Quand la migraine est sans fin

La migraine chronique constitue la forme la plus grave de la pathologie migraineuse car elle ne laisse quasi pas de répit au patient. Là aussi, les nouvelles biothérapies peuvent jouer un rôle important de prévention.
On parle de migraine chronique lorsque le patient souffre durant 15 jours ou plus de symptômes migraineux. Mais au-delà de ces simples chiffres, il faut savoir que cette forme de migraine a de très profondes et durables implications sur la fonctionnalité du patient et sur ses relations sociales. Elle s'accompagne plus souvent de comorbidités et d'addictions médicamenteuses, augmente le risque de suicide et surtout peut entraîner des altérations persistantes et progressives au niveau cérébral. D'où l'importance de prévenir ce type de migraine pour soulager le patient mais aussi pour préserver son intégrité physique et cérébrale. Deux études sont, sur ce point, encourageantes.
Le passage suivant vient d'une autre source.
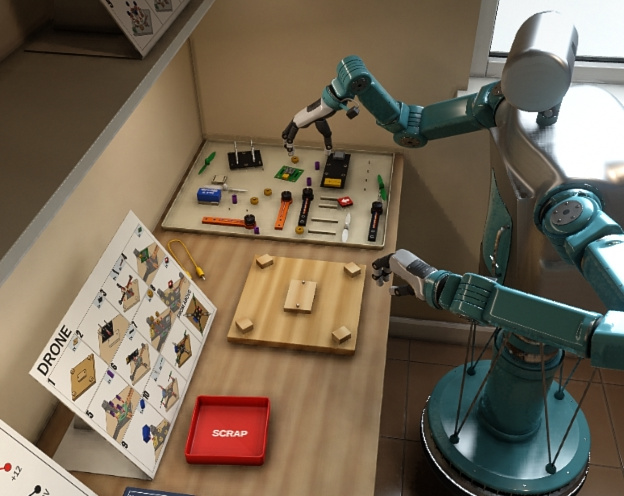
- REGAIN. Dans cette étude, l'administration mensuelle en SC de galcanezumab a permis de réduire la fréquence mensuelle des migraines de 4,83 jours et 4,62 jours respectivement pour les doses de 120 mg et de 240 mg vs une réduction de 2,70 jours pour le placebo. Cette réduction des crises était sensible dès le premier mois de traitement. Enfin, près de deux fois plus de patients sous traitement ont bénéficié d'une réduction de 50% de la fréquence mensuelle des crises vs placebo (27% vs 15,4%). HALO-CM. Que le fremanezumab soit administré tous les mois ou tous les trimestres, la réduction de la fréquence mensuelle des crises est de 5 jours et significative malgré la réduction de 3 jours observée dans le groupe placebo. On objective aussi une importante amélioration de la productivité, de la sociabilité et de la qualité de vie en général. Ce qui est particulièrement intéressant dans ces résultats, c'est le constat d'une équivalence entre l'administration mensuelle et trimestrielle, ce qui offre de meilleures perspectives en termes d'adhésion thérapeutique.